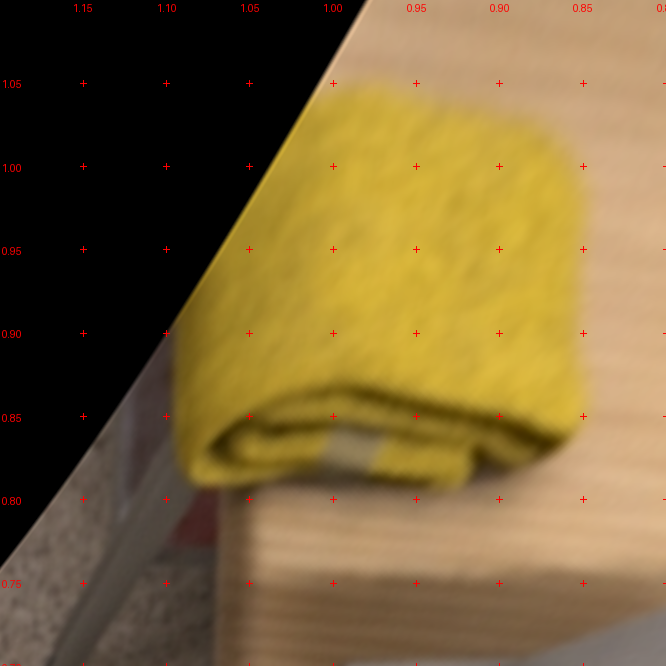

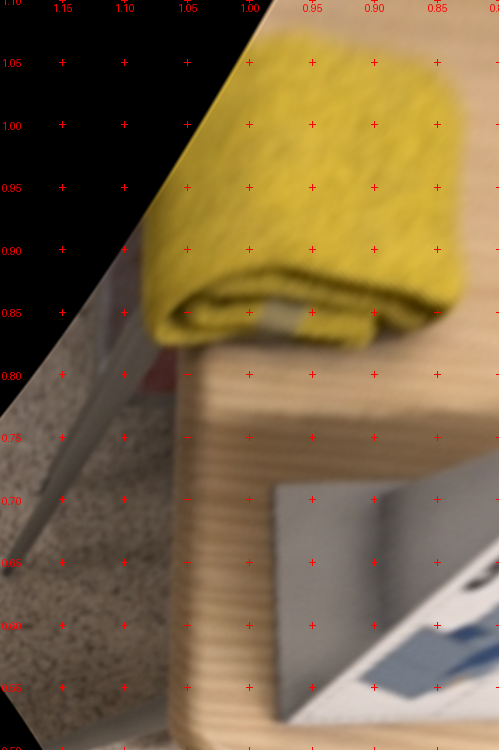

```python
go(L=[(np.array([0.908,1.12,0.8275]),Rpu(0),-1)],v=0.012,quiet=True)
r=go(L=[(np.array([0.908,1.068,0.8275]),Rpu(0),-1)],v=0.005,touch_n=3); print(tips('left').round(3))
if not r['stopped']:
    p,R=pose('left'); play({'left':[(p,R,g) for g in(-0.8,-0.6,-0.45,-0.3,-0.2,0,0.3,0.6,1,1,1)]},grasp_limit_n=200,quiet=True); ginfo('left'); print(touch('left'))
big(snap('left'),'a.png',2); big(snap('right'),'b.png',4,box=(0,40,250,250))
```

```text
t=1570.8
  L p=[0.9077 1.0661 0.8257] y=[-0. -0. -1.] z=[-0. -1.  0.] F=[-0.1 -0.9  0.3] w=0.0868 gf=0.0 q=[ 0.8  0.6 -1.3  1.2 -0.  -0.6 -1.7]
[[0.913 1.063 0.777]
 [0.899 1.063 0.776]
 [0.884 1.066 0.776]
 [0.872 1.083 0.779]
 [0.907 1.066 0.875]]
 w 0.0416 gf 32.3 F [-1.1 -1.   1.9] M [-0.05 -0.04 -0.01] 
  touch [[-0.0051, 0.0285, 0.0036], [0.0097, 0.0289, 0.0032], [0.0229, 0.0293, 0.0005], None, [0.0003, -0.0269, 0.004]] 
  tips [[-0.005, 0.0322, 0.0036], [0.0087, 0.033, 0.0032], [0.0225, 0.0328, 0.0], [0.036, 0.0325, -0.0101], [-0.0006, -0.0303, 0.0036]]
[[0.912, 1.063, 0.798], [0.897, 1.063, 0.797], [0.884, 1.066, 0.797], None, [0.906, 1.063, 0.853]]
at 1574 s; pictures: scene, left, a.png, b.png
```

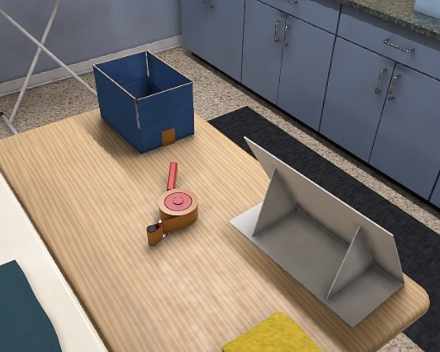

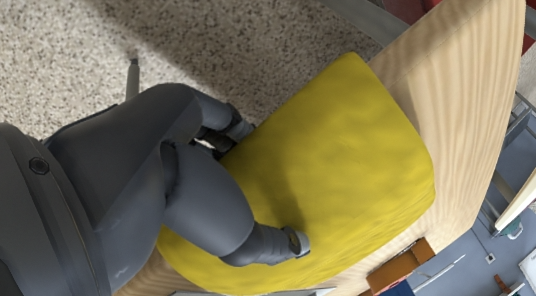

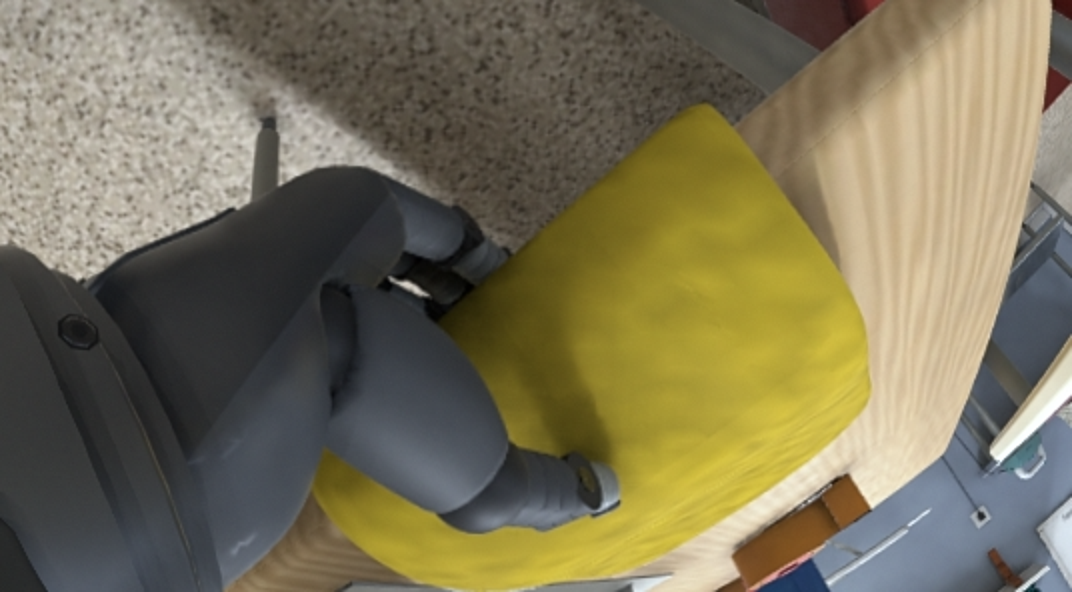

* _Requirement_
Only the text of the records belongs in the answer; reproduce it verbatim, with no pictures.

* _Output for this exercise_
```python
go(L=[(np.array([0.908,1.12,0.8275]),Rpu(0),-1)],v=0.012,quiet=True)
r=go(L=[(np.array([0.908,1.068,0.8275]),Rpu(0),-1)],v=0.005,touch_n=3); print(tips('left').round(3))
if not r['stopped']:
    p,R=pose('left'); play({'left':[(p,R,g) for g in(-0.8,-0.6,-0.45,-0.3,-0.2,0,0.3,0.6,1,1,1)]},grasp_limit_n=200,quiet=True); ginfo('left'); print(touch('left'))
big(snap('left'),'a.png',2); big(snap('right'),'b.png',4,box=(0,40,250,250))
```

```text
t=1570.8
  L p=[0.9077 1.0661 0.8257] y=[-0. -0. -1.] z=[-0. -1.  0.] F=[-0.1 -0.9  0.3] w=0.0868 gf=0.0 q=[ 0.8  0.6 -1.3  1.2 -0.  -0.6 -1.7]
[[0.913 1.063 0.777]
 [0.899 1.063 0.776]
 [0.884 1.066 0.776]
 [0.872 1.083 0.779]
 [0.907 1.066 0.875]]
 w 0.0416 gf 32.3 F [-1.1 -1.   1.9] M [-0.05 -0.04 -0.01] 
  touch [[-0.0051, 0.0285, 0.0036], [0.0097, 0.0289, 0.0032], [0.0229, 0.0293, 0.0005], None, [0.0003, -0.0269, 0.004]] 
  tips [[-0.005, 0.0322, 0.0036], [0.0087, 0.033, 0.0032], [0.0225, 0.0328, 0.0], [0.036, 0.0325, -0.0101], [-0.0006, -0.0303, 0.0036]]
[[0.912, 1.063, 0.798], [0.897, 1.063, 0.797], [0.884, 1.066, 0.797], None, [0.906, 1.063, 0.853]]
at 1574 s; pictures: scene, left, a.png, b.png
```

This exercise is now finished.